Especialistas do Instituto de Saúde Pública da Universidade do Porto (ISPUP) vão avaliar, através de uma ferramenta digital, o desempenho cognitivo dos doentes infetados com Covid-19 que estão a ser seguidos em duas unidades hospitalares no Norte do país.

“Sabemos que o vírus pode penetrar no sistema nervoso central e manifestar-se ou numa fase aguda, ou mais tardiamente, por complicações neurológicas“, afirmou esta quinta-feira Vítor Tedim Cruz, investigador do ISPUP e diretor do serviço de neurologia do Hospital Pedro Hispano, em Matosinhos.

Em declarações à Lusa, o médico neurologista explicou que o projeto, desenvolvido no âmbito da iniciativa Gulbenkian Soluções Digitais Covid-19, vai, através de uma ferramenta digital, intitulada “Brain on Track”, monitorizar o desempenho cognitivo dos “sobreviventes da infeção” que estão a ser seguidos no Hospital Pedro Hispano e no Centro Hospitalar Entre Douro e Vouga, em Santa Maria da Feira.

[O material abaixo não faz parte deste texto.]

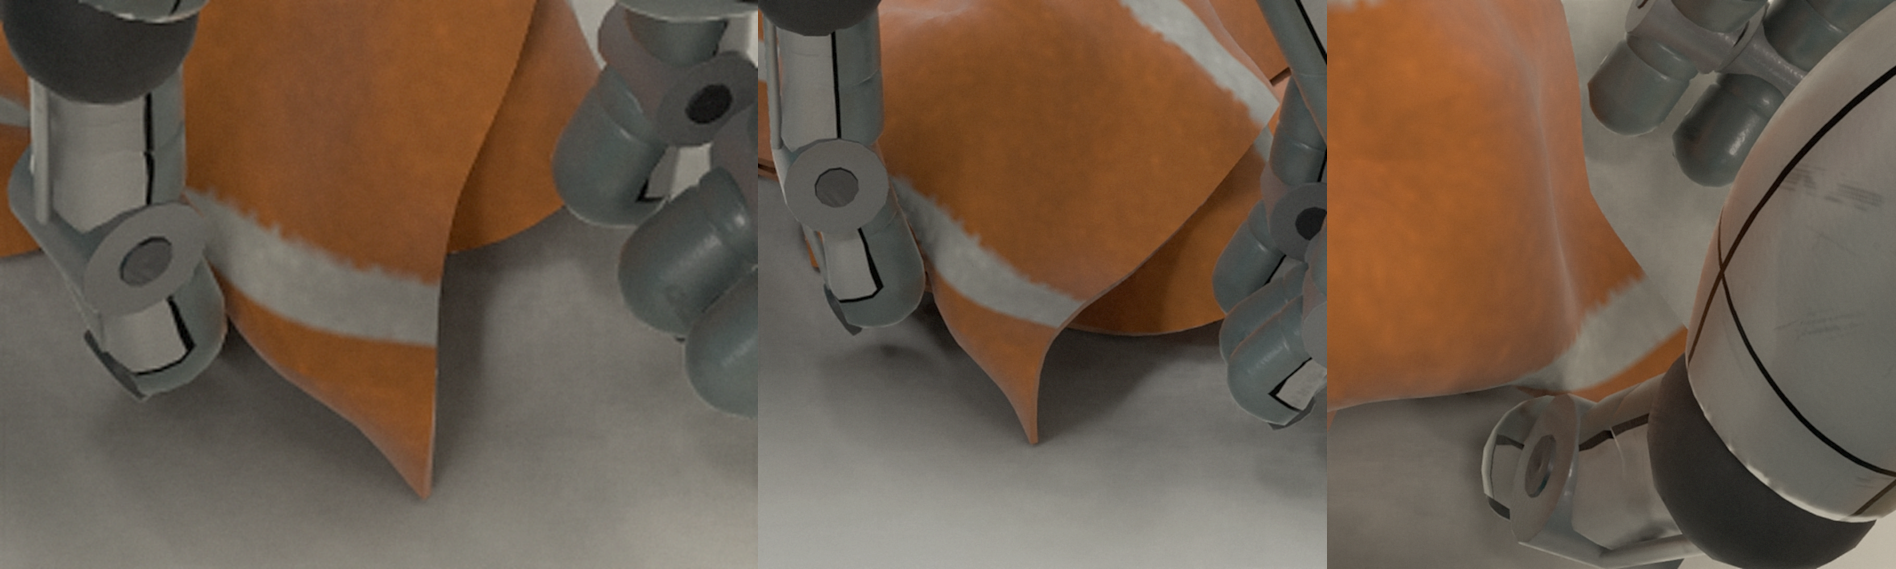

O que procuramos perceber é se o facto de terem sofrido uma infeção pelo vírus pode vir a aumentar o risco de mais tarde terem um diagnóstico de demência, acidente vascular cerebral (AVC), Parkinson ou Alzheimer”, adiantou.

Com base num questionário sobre os níveis de infeção e, posteriormente, num teste computacional que avalia as funções cognitivas mais importantes — memória, atenção, linguagem, raciocínio e cálculo – os investigadores vão, de três em três meses, conseguir identificar a evolução das “trajetórias cognitivas”.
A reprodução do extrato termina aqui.